# What is percent of thread depth when it comes to screws?

What, geometrically, is meant by percent thread depth? And, what would constitute 100% thread depth?

I have been trying to derive the equation for thread percentage in the textbook Machine Tool Practices (Kibbe et.al., ed. 10): $$Hole\ diameter = Outside\ diameter - \frac{0.1266 \times \%\ of\ thread\ depth}{threads\ per\ inch}$$ The book explains that tap drill charts usually show a 75% thread depth, because a greater percentage of thread does not increase the strength appreciably. It goes on to suggest using lower thread depths (50%-60%) for harder materials, to ensure the bolt breaks before the thread strips.

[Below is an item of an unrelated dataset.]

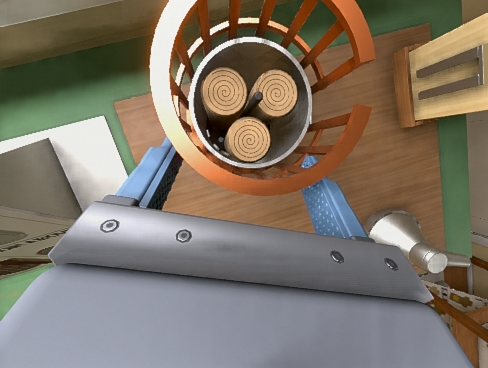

The problem arises when I try to find where the $$1.266$$ constant (lets call it $$\Gamma$$) comes from.

The pitch $$P$$ relates to $$H$$ by $$H = tan(60^\circ)\frac{P}{2}$$ And, then, the maximum thread depth would be where the whole flank is in contact. If "100%" thread depth means that the thread is engaged down the whole flank (from $$D_{maj}$$ to $$D_{min}$$), then (multiplied by two on the right to account for both sides) $$D_{maj}-D_{min} = 2\frac{5H}{8} = \frac{5}{8}tan(60^\circ)P$$ $$\Gamma = \frac{5}{8}tan(60^\circ) = 1.0825$$

This is different from the 1.266 given in the formula. Other sources give different numbers:

• A $$\Gamma = 1.299$$, basically that 100% thread uses a flank the height of $$\frac{7}{8}H$$
• B $$\Gamma = 1.0825%$$, same as mine
• C $$\Gamma = 1.2269$$, if you include the radius cut into the external thread to be $$H/12$$ in the 100% thread, even though the peaks of the internal thread will never reach it. This source doesn't really mention % depth, however
• D This thread has a lot of discussion. Several members suggest that the constant was carried over from a previous geometry. Whitworth would have $$\Gamma = \frac{2}{3}tan(62.5^\circ) = 1.2807$$ (I think) discounting that theory.

The problem seems to be in the fraction of H that constitutes 100% thread depth. Any guidance would be much appreciated.